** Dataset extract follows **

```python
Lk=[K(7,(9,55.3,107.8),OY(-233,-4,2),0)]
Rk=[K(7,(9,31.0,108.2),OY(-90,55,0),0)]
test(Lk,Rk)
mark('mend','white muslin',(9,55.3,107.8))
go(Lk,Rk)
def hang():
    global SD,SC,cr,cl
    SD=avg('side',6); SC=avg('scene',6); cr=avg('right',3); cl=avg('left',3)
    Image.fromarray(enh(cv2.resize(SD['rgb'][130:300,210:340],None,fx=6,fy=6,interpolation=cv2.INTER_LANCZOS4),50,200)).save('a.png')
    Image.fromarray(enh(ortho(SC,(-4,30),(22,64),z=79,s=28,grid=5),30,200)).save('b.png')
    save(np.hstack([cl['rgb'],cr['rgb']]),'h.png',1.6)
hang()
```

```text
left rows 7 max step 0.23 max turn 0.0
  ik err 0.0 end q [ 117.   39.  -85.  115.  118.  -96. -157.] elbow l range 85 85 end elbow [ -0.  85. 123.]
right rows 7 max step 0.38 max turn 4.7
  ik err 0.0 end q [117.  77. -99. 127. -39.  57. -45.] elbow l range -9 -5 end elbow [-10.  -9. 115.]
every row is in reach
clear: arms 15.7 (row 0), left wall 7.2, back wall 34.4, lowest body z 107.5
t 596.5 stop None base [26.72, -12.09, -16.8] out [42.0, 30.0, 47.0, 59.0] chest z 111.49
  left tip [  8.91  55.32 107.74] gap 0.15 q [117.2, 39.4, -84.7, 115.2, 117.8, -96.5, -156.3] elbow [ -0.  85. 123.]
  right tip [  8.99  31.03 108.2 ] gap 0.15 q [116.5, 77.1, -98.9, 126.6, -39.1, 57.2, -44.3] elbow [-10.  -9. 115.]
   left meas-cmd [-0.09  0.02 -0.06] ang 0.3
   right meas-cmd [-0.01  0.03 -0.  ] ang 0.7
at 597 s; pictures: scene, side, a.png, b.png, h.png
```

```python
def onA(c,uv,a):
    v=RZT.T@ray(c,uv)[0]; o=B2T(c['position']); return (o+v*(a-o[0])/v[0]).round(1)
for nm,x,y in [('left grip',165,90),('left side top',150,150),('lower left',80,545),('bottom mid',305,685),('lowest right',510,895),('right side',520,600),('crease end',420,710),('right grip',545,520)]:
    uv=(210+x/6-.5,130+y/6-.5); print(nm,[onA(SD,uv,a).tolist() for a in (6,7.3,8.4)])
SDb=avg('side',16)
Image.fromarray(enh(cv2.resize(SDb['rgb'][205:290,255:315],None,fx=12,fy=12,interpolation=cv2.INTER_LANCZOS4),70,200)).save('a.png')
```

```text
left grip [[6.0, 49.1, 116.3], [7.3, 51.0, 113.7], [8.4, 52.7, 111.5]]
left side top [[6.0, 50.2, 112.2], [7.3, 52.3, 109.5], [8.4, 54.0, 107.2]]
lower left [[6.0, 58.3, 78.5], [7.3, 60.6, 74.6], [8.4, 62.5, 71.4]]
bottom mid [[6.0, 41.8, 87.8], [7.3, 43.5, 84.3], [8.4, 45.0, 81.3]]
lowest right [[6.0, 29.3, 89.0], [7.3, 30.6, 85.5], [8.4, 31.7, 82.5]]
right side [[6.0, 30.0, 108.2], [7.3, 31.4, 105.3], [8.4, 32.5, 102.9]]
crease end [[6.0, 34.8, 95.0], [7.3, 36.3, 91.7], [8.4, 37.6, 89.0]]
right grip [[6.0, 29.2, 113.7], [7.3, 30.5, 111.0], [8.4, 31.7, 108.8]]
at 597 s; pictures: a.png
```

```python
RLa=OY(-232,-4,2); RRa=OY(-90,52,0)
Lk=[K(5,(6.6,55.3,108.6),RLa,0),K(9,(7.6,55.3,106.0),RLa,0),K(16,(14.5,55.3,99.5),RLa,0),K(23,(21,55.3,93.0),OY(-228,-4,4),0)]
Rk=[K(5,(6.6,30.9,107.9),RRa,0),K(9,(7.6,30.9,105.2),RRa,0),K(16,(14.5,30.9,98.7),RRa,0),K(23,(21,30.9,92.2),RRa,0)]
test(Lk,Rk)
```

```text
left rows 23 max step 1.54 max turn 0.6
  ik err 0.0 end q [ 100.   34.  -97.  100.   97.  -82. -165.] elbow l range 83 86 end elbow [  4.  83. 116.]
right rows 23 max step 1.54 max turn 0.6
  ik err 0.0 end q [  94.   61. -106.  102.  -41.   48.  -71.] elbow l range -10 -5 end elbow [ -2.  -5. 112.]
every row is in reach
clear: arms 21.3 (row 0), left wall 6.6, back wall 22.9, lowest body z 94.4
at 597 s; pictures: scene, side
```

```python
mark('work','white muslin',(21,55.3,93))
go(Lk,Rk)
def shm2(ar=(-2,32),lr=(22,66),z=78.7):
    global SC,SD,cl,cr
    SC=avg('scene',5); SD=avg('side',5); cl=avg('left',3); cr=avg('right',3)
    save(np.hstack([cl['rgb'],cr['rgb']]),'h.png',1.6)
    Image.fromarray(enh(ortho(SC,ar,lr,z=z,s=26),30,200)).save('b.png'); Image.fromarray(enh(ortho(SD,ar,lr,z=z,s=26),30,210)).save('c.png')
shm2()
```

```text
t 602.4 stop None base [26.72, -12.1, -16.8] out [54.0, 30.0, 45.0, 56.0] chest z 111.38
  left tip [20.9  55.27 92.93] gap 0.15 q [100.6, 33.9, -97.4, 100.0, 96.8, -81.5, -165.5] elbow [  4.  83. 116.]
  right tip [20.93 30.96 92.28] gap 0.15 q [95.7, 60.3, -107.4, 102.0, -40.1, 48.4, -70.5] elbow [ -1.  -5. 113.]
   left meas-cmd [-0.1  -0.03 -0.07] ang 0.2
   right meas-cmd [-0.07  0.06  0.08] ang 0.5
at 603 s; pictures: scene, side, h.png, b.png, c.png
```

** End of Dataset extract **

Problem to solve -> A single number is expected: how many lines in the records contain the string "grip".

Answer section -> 3